Provided by Varana Capital

Varana Capital, a Denver-based investment firm, is giving a boost to an Israeli startup that is promising to accelerate the adoption of artificial intelligence.

Varana Capital co-led a $35 million Series A financing round for NeuReality, the firm announced this week. Along with Varana, the raise was led by Samsung Ventures, Cardumen Capital, OurCrowd and XT Hi-Tech. SK Hynix, Cleveland Avenue, Korean Investment Partners, StoneBridge and Glory Ventures also participated.

NeuReality, founded in 2018 by CEO Moshe Tanach, says its hardware and software solutions lower the overall complexity, cost and power consumption of using AI. Varana was an early investor, participating in the startup's first seed round, and has been part of the startup's board of investors since its early days, the firm's co-founder Philip Broenniman said.

"[Tanach], his team and their [intellectual property] ticked all the boxes in our diligence process many times over," Broenniman said in a statement to Colorado Inno. "With the growth of AI data calls growing exponentially, the industry need for an innovative, AI-optimized system built from the ground up was clear." 

NeuReality plans to use the funding to finalize its AI inferencing chip and launch it to customers in early 2023, according to Varana Capital. Inferencing chips help bolster generative AI, a process that produces images, audio, text or other outputs based on what data AI systems were trained with through machine learning.
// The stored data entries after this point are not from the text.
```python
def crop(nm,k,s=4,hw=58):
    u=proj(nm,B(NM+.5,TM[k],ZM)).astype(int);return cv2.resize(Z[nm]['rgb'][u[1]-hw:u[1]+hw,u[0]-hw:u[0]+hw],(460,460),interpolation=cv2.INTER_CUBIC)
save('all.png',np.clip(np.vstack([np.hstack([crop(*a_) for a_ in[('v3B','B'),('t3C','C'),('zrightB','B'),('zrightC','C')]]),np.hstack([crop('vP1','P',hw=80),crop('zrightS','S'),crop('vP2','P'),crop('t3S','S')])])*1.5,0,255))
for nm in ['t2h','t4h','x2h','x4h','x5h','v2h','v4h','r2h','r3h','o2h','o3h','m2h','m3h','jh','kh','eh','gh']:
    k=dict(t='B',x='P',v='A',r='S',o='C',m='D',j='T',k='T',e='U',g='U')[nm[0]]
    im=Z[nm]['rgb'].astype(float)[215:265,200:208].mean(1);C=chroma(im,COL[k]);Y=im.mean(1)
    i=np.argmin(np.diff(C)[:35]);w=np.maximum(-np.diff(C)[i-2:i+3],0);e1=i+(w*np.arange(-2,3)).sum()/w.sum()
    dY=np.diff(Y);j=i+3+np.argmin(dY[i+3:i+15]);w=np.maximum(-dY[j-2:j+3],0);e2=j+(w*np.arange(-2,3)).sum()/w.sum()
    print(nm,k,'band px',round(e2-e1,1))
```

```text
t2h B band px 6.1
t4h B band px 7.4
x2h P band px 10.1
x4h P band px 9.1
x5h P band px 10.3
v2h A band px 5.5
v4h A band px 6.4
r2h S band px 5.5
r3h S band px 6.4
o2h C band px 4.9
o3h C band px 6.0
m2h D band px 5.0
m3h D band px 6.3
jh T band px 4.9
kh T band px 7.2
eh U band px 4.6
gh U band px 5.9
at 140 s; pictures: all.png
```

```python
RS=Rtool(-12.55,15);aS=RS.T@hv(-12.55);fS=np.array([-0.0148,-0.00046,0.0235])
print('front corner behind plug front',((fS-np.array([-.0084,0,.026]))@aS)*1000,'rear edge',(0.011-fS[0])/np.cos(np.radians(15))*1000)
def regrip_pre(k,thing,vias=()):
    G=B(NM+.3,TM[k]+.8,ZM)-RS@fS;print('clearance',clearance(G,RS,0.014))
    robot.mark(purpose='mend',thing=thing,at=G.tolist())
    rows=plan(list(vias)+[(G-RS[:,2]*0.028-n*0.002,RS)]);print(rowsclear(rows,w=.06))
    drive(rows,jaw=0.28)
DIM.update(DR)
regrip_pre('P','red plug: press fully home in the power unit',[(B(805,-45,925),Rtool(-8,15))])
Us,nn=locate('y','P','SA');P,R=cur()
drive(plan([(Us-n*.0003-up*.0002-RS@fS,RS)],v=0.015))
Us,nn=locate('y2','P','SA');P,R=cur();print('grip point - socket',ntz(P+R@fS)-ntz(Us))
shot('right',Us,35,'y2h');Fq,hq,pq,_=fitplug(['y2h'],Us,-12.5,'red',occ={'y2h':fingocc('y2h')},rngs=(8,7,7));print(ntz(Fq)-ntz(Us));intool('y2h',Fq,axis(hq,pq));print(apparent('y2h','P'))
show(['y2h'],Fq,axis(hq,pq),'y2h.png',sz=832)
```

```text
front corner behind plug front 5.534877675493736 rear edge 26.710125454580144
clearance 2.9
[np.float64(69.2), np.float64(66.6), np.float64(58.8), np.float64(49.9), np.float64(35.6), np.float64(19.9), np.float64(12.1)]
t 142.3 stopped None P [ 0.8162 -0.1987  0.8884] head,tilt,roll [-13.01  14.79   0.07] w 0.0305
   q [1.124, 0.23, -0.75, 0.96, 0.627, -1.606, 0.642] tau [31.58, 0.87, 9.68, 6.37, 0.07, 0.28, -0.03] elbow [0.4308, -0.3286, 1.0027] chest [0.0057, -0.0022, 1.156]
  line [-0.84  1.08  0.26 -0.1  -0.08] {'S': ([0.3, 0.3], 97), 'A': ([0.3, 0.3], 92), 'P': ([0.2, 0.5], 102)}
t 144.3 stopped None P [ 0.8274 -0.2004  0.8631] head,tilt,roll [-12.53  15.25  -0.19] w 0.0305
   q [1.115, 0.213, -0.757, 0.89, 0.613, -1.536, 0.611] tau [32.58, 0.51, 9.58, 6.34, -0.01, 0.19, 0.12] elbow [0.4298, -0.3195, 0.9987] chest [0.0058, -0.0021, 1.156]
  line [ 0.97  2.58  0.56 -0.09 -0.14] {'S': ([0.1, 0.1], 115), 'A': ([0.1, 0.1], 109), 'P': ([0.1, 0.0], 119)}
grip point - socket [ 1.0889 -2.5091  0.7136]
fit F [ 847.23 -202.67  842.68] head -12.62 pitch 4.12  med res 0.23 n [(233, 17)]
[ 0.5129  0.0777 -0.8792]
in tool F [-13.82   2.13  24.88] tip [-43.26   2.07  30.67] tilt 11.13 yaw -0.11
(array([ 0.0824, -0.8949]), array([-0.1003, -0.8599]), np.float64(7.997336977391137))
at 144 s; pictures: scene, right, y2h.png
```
The chips can be used to get faster results from systems such as Stable Diffusion, a deep-learning model released this year that takes in texts and generates images. The model is being used by Lensa AI, an art-generating application that thousands of users have flocked to this week. The app, created by the company Prisma Labs, takes users' selfies and generates portraits in a variety of styles with the users as the subject. As of Wednesday, Lensa AI was the top application in Apple's App Store.

According to PitchBook, the recent hype around text-to-image AI models drew enthusiasm from venture capitalists about generative AI during the third quarter of this year, during which there were several quick raises for the technology.

"Demands for AI inference are growing exponentially, and there is a global need for the NeuReality solution, which lowers the cost and power consumption of scaling these applications," said Ezra Gardner, a Varana co-founder who sits on the NeuReality board. "We are very excited to start shipping these chips next year."

Varana, founded in 2012, is dually based in Denver and Tel Aviv. It focuses primarily on early-stage startups in Israel. Last year, it joined a high-profile team of investors to co-lead a $74 million round in TriEye, an Israeli startup that creates sensing technology that assists autonomous vehicles to see better in poor conditions. Varana was joined by Samsung, Porsche and Intel for that deal, among others.